Crimson Bound

He looked up then. A strand of his pale brown hair had fallen between his eyes—he didn’t wear it neatly curled like so many men of the court. It made him look more real, even now, when he was wearing the bland expression that she had learned was his armor.

 

“Because I was reading her diary last time I was at Chateau de Lune,” he said. “Right up until I met a forestborn and got a little bit distracted.”

 

“You went to Chateau de Lune and spent your time in the library?”

 

“Nearly every day,” said Armand. “I learned pretty quickly that memorizing my mother’s library hadn’t actually taught me how to act in a court, and all the lessons she gave me were twenty years old. La Fontaine was the only person who didn’t laugh at me.”

 

“And then you taught them all a lesson.”

 

His mouth quirked. “I really don’t think anyone at court has learned anything. Are you done being suspicious now, or do you want to search me for deadly weapons?”

 

“You are a weapon,” Rachelle muttered, remembering the adoration of the people at his audience and the growing resentment she saw in the streets of Rocamadour every day.

 

“True enough.” His voice had gone colorless; he looked down at the table. After a moment, he asked, “How is finding that door going to help you? Are you having trouble getting into the Forest on your own?”

 

“If I asked,” she said quietly and distinctly, “the Great Forest would open up to me this instant, and I could walk into it and have the forestborn finish making me into one of them.”

 

“Then are you trying to escape them?”

 

He looked up at her again. Sunlight dappled his face, catching at his cheekbones and glowing through his eyelashes. She couldn’t read his expression, but she almost thought he looked hopeful.

 

“Don’t imagine,” she said, “that I am anything so kind as you pretend to be.”

 

If he really was a saint, if he was fool enough to have hope, then she was going to destroy it. The kind of hope that saints had didn’t exist, and she wanted to ruin him. She wanted to drag him into darkness and crush and rend and break him, until all the hope went out of his eyes and there was nothing, nothing, nothing left for anyone to hope.

 

The air was sweet and cold on her skin. Like the air in the Great Forest.

 

She turned away abruptly. “Keep reading,” she said, and strode toward the other end of the library. Her joints felt slick and shaky. The hunger for destruction was gone, but she felt hollowed out in its absence.

 

It was the hunger for the Great Forest. The hunger to become one of the forestborn. The hunger to become more and infinitely more like the Devourer, until there was nothing left in her that remembered being human.

 

Someday she would lose herself to it. She had always known this. She had mostly stopped fearing it. But now she was almost sick with fear, because she couldn’t lose herself when she was so close, when she finally had a chance to fight the Devourer and win.

 

Her fingernails dug into her palms. I won’t, she thought. I won’t.

 

She was at the door now. She leaned her head against the carved wood and sighed.

 

Somebody drew a breath from the other side of the door.

 

She didn’t think. She flung the door open—felt it bang against the person—and lunged out into the hallway, drawing her sword.
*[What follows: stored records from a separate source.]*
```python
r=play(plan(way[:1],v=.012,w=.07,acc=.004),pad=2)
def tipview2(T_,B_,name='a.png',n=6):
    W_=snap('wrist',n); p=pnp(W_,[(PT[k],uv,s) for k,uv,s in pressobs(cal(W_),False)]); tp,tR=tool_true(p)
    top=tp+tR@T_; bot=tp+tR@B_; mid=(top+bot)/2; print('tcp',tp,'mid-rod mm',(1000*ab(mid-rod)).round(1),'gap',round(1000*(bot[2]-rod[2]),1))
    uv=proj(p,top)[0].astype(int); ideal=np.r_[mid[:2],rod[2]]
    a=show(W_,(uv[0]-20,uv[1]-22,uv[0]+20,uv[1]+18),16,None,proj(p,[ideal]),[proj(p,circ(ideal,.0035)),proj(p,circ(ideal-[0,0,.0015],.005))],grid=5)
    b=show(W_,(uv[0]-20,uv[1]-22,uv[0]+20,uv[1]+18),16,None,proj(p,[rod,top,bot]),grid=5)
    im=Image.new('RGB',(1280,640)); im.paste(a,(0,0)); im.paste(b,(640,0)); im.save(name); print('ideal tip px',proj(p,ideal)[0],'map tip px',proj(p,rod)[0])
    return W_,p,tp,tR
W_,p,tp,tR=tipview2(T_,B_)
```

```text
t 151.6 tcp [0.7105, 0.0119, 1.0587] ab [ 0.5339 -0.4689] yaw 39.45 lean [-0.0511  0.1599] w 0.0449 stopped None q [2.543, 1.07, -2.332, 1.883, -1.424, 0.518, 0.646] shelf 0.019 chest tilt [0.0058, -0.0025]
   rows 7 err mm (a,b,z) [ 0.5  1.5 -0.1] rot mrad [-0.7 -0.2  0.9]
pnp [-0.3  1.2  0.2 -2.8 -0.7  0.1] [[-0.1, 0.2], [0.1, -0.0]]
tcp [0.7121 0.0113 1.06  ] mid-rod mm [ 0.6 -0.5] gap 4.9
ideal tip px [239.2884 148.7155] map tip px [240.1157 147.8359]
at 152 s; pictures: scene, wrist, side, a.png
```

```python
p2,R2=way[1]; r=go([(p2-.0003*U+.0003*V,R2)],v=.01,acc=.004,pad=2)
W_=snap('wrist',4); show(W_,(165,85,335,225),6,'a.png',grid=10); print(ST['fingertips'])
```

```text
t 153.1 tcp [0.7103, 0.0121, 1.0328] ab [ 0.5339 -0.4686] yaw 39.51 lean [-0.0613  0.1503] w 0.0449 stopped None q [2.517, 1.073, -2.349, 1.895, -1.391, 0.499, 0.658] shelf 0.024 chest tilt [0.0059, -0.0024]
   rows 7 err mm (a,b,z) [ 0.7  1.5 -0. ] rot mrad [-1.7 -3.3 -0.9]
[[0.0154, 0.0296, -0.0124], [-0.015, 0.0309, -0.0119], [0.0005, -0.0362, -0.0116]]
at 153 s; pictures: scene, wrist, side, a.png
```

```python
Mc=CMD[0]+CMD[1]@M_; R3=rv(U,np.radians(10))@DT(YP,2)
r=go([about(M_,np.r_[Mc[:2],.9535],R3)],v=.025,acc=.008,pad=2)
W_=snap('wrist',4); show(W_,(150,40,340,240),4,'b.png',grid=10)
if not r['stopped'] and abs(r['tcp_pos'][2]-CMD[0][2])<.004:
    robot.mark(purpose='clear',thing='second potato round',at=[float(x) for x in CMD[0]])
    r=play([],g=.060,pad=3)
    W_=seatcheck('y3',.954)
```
But the door blocked her view for a crucial moment, so she only caught a glimpse of somebody tall—probably a man—dodging into a side passage.

 

She nearly ran after him, but she couldn’t very well leave Armand behind.

 

Armand. She whirled around, half expecting to see him surrounded by armed men, but he was still sitting at the table, looking up at her curiously.

 

“What was that?” he asked.

 

“Somebody standing outside the door to listen.” Rachelle grabbed the lamp off the table and starting inspecting the library. Her back prickled, but nobody was hiding in the shadows among the shelves.

 

“Oh.” Armand shrugged and looked back at the book. “Probably an assassin, or somebody who wanted to kiss my feet.” He sounded bored.

 

Rachelle reached the opposite side of the library and swept open the door on that end. Nobody there either.

 

“Have there been a lot of them?” she asked.

 

He didn’t look up. “You saw the crowd at my audience.”

 

“Assassins, I mean.”

 

“Five attempts. No, six, counting yesterday. My cousin Vincent really doesn’t like me.”

 

“How do you know he’s the one?” asked Rachelle. “Maybe it’s Raoul Courtavel.”

 

Armand’s mouth tightened; when he spoke again, his voice was sharp and precise. “You know quite well it can’t be Raoul.”

 

“Why not?” Rachelle asked curiously. She hadn’t expected him to be so offended.

 

He stared at her for a moment. “Raoul is the only child of the royal house who’s never hated me,” he said. “Before or after. He would never do that to me. And I would never do anything to hurt him. That’s why Vincent wants me dead. He knows that if the King died without naming an heir, I’d throw my support behind Raoul. And unlike the King, Vincent is too shortsighted to realize that killing me would cause riots.”